Jason Barnard speaking: Now, how does it become sufficiently confident in that understanding of the named entity to add it to the Knowledge Vault? It looks at first, second, and relevant third party sources and looks for corroboration. In short, we are looking to draw Google’s attention to permanent attributes such as a date of birth, a founding date, a founder, a launch date, and also indicate solid and meaningful relationships to entities that are already in the Knowledge Vault.
Jason Barnard speaking: Importantly, don’t obsess about the trunk. Wikipedia and Wikidata are important, but they are not necessary. The tree is now solid enough that Google can add twigs and branches that do not connect to the trunk.
Jason Barnard speaking: The last part of this lesson is paths. You can look at these as indirect relationships. If you have heard of the game Six Degrees of Kevin Bacon, you’ll get the idea right away with no further explanation. The game is centred around the six degrees of separation theory, that any two people are only ever six or less connections apart. The game involves linking anyone in Hollywood to prolific actor Kevin Bacon via their roles in six film titles or less.
Jason Barnard speaking: In the case of a Knowledge Graph, it simply means that everything is ultimately connected to everything else in six steps or less. Using the Knowledge Graph, Google is mapping the path from one entity to another through tertiary entities and showing them on the SERPs in the form of carousels and other Rich Elements.
Jason Barnard speaking: For example, it understands Jason Barnard. It understands that I am an alumni of Liverpool John Moores University. It understands that John Lennon also attended that university. And that means I am just one hop away from John Lennon, and I get a place next to him in a carousel in a Google SERP.
Jason Barnard speaking: We will see Google displaying items using this type of indirect path relationship in the coming years. This is going to be an amazing opportunity to get more visibility on Google properties, not only Google Search but also Discover, Images, Books, Podcasts, YouTube, and any other services Google releases.
Jason Barnard speaking: I play a game that I call Knowledge Panel hopping. It is a little like the Six Degrees of Kevin Bacon, but I am playing the game to understand the paths Google has in its Knowledge Graph and to inspire ideas about what information, attributes and relationships, I can best leverage when educating Google about an entity.

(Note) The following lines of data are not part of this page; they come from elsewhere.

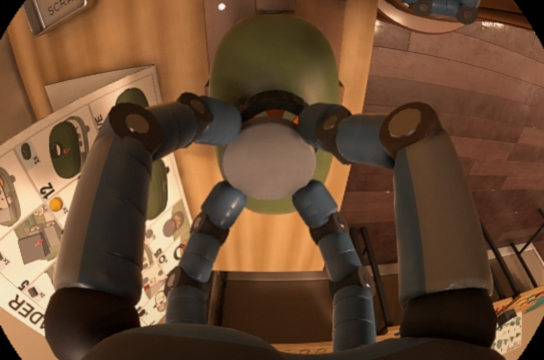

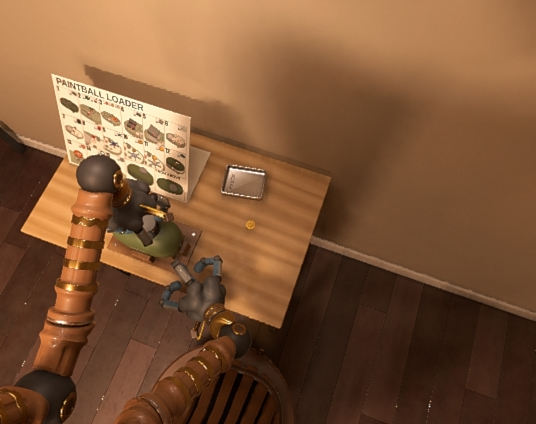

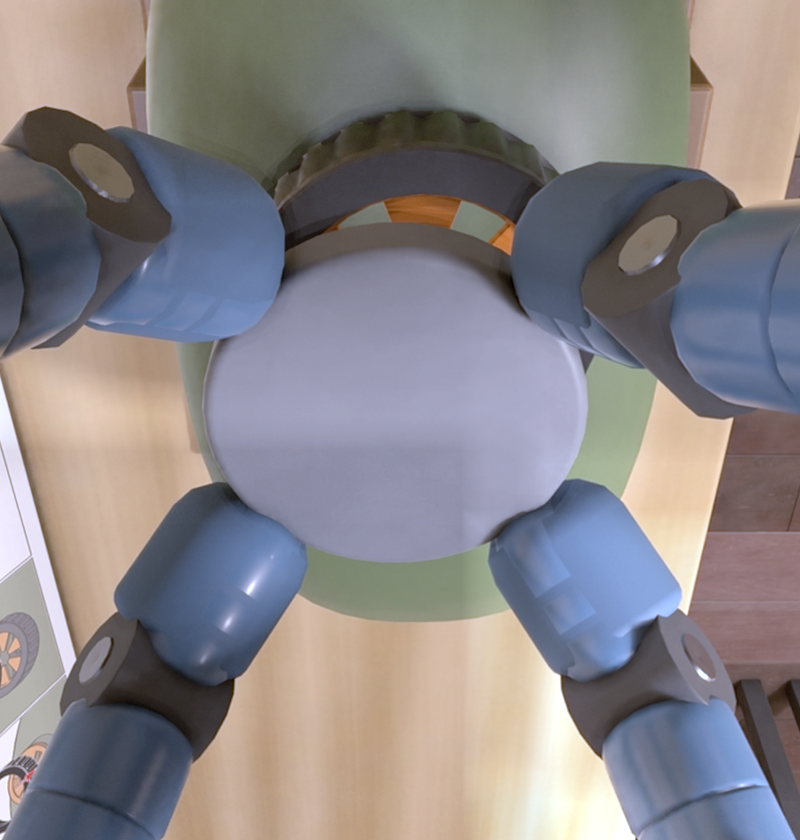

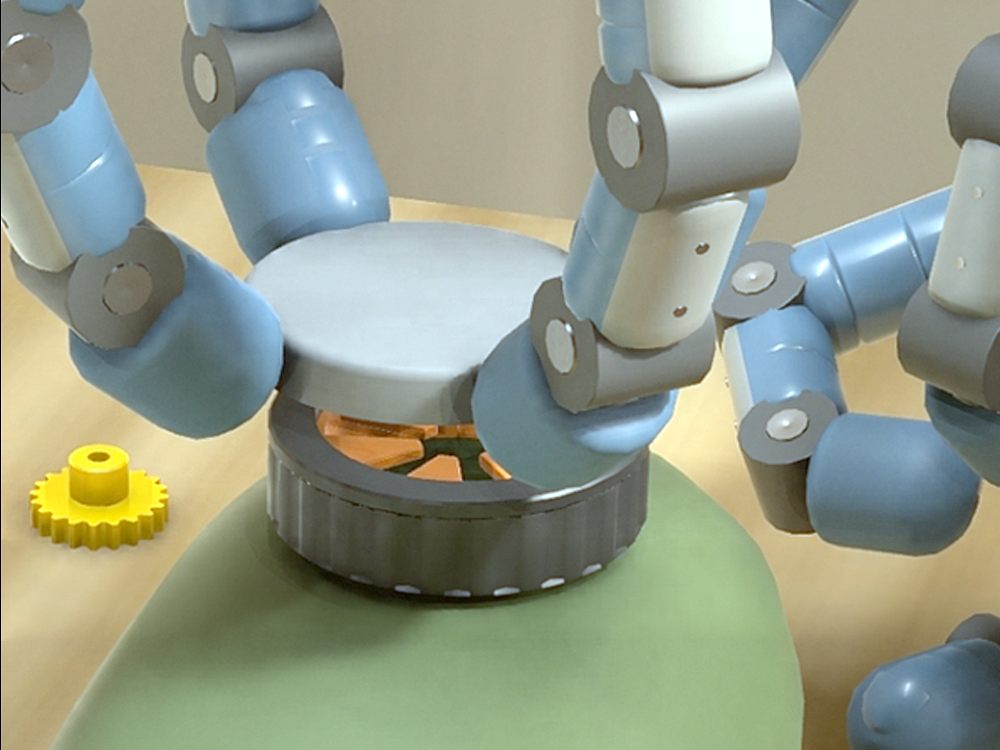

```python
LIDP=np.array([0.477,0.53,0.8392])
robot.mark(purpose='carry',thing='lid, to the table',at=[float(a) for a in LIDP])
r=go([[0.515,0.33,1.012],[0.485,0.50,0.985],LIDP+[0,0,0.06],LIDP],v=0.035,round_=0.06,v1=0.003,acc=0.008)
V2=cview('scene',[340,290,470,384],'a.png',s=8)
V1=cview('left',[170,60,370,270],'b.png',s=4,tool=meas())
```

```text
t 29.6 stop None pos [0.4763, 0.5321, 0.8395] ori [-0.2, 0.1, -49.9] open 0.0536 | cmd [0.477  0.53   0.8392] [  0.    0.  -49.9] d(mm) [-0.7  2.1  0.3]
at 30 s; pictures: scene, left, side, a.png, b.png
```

Jason Barnard speaking: Once you have got all the basics in place, Knowledge Panel hopping will enable you to better understand where you need to go next. Also, as you can see here, a quick hop back and forth uncovers information Google has in the Knowledge Graph that it didn’t initially show. And Knowledge Panel hopping is something we can expect to become natural and normal behaviour by Google’s users as it adds more Knowledge Panels and more factual information in and around those panels.
Jason Barnard speaking: Researching a film or a film star purely on Google’s SERPs is something people already do. In a few years, thoroughly researching a person, a product, or a company using just the factual information provided by Google is likely to become commonplace. And at that point, our audience using Google will be looking at us through Google’s eyes, and Knowledge Panel hopping will not be a game any more. And path analysis will be a huge part of Knowledge Panel management.